Mock’n’Roll: Iain Ellis's "Brit Wits"

By Niall James HolohanJuly 15, 2012

Mock’n’Roll: Iain Ellis's "Brit Wits"

Brit Wits: A History Of British Rock Humor by Iain Ellis

ENGLISH-BORN CRITIC, essayist, novelist, and poet G. K. Chesterton once wrote: "Wit is a sword; it is meant to make people feel the point as well as see it.” This definition fits Iain Ellis’s book, Brit Wits: A History of British Rock Humor. Ellis traces the lineage of the wittier side of British music, from the early, edgy, novelty humor of music hall, through the rock ages, to the present day.

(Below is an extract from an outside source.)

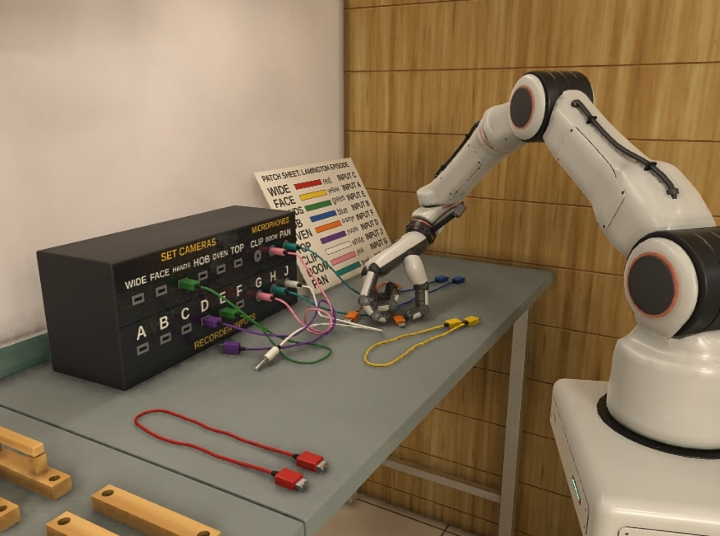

For the uninitiated, “British rock wit” may seem like Ellis’s invention of a subculture, but the links between British rock music and sociopolitical comedy are myriad, thrilling, and very real. In a roughly chronological narrative, pinned to 60 years of musical history, Ellis explores these links while providing key political context and fascinating sociological analysis. This book is more than a rundown of the thousand witty songs you've got to hear before you die; it’s a study of how some of Britain's most intelligent artists reacted to their political landscape by effectively subverting the mainstream in order to free their own minds, liberating the minds of their peers and fans in the process.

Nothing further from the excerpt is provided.